I think I need to prepared for the next "thing." I want to be healthy and strong and able to handle what comes my way.
I guess this is a lesson I need to learn and relearn.
Friday, June 25, 2010
My mother's HOME!
She had a follow up appt. with her surgeon and she asked if she could go home and he said yes! The last time she actually stepped foot into her own home was in February. Since then, she's been in Skilled Nursing Facilities....some of them not so skilled!
She has a long road ahead of her and my parents still need a lot of help, but her spirits are high and I believe that her good attitude will help her through.
It's been tough (and going to be tough) for me because I'll be spending half of my time with them. But I'll hang in there, too. It's so good to see her home.
Monday, June 14, 2010
It's been a while since I posted a blog, or even done real "sparkpeople" work. Yes, I've logged on most days. I read my emails. I play the trivia. Sometimes I huddle sometimes I don't. Is it surprising to me that I've gained a few pounds in the last few weeks.
I'm tempted to say it's because of the ongoing stress of my mother's recovery. Or to blame it on the end of the school year and the parties and celebrations that come with that. But, as all of you know, THERE'S ALWAYS SOMETHING.
So, as I ask myself what it is I really, really want I KNOW there are a couple of things.
1. I want to be at a healthier weight.
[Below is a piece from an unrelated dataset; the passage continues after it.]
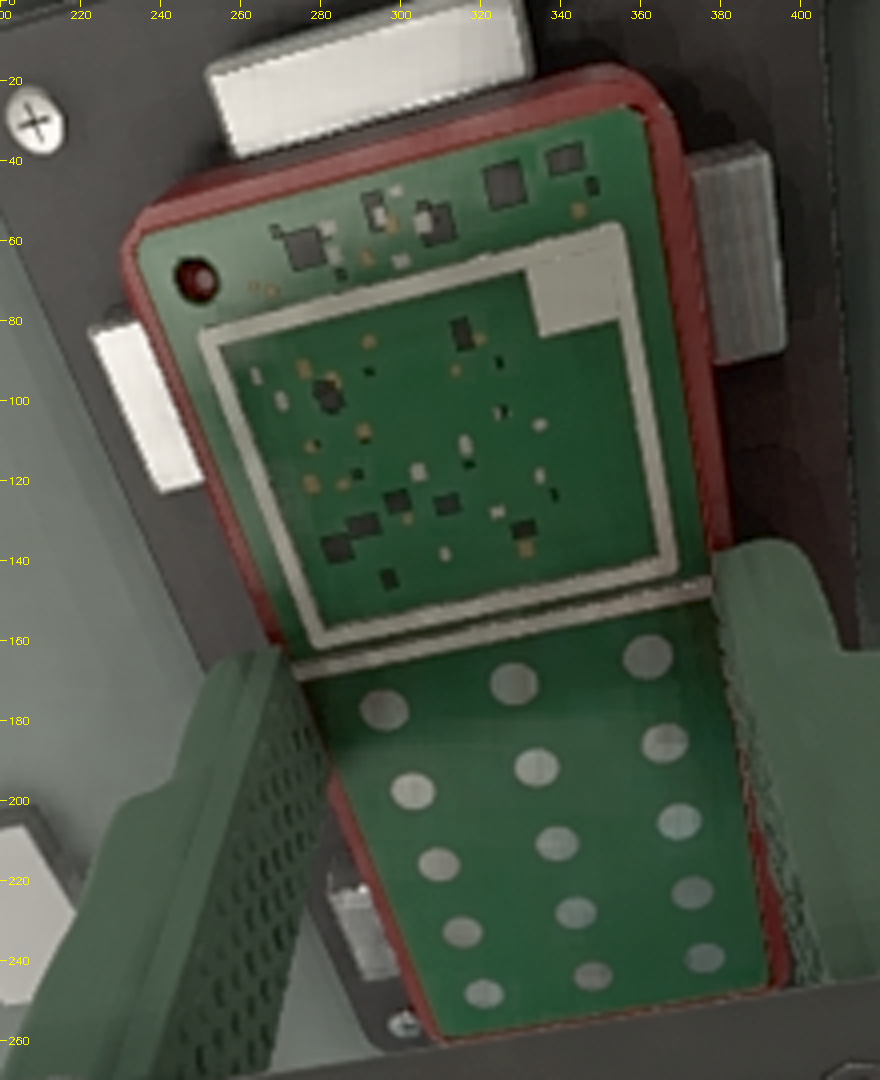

I know that won't happen unless I work at it.
2. I want to be able to do the things I want to do when I'm older. Hiking, camping, playing with future grandkids, etc. One thing I've learned from my mom's injury is that if she had been stronger before she fell, her recovery may have been quicker. I don't know that for sure, but I can bet it's true.
So with that being said, I know that I need to do the work to make it happen. But, if I go whole hog today, I'll probably fail. So I'm going to work on 2 things this week....
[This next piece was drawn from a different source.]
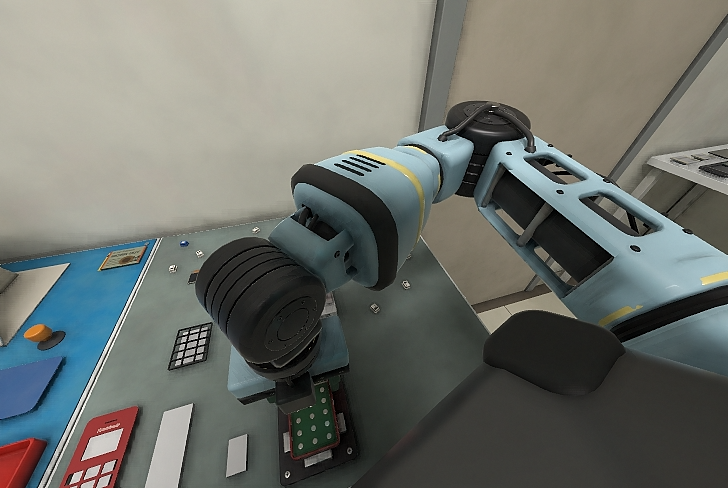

1. Watch my portions (I already eat pretty healthfully...that's second nature to me now). I have my measuring spoons and my scale ready for action. I need to retrain my eyes.
2. I MUST incorporate some kind of strength training into my life. I have weights, I have that rubber thing you step on. I have dvds, fit tv on demand, and 2 sons that know something about weight lifting. I just need to learn what's right for me. I'll start off light and go from there.
It's funny, when I thought about writing this blog today I was preparing to go though the many excuses that I so often share. I can't do that anymore...not if I want to reach my goals.
Monday, May 10, 2010
So I went to the dr. for a blood pressure check and, in that department , I'm in control. But I've been having problems with my legs recently and don't really think it's restless leg syndrome. My dr. gave me a referral for a neurologist. That, I'm grateful for.
But, she also ordered blood work and a urinalysis. (mind you, I just had this done in February and everything looked really good.) But I got a call the other day that we need to do the test again. I guess they found some protein in the urine. (In Feb. it was fine) And, they want my blood test to be fasting. Am I finally facing a Type 2 Diabetes diagnosis? I can handle that, if it happens. But, what scares me is, do I already have neuropathy and kidney involvement? How can that be? I've never been diagnosed...but my dr. and I have watched this pretty carefully (because of my risk factors).
I suppose the only thing I can do is wait for the newer results. Looking on the internet is scary because of all the doom and gloom. I also wonder about the accuracy of the urine test because I was on my period at the time. Could that skew the results? Oh boy. Something more to worry about.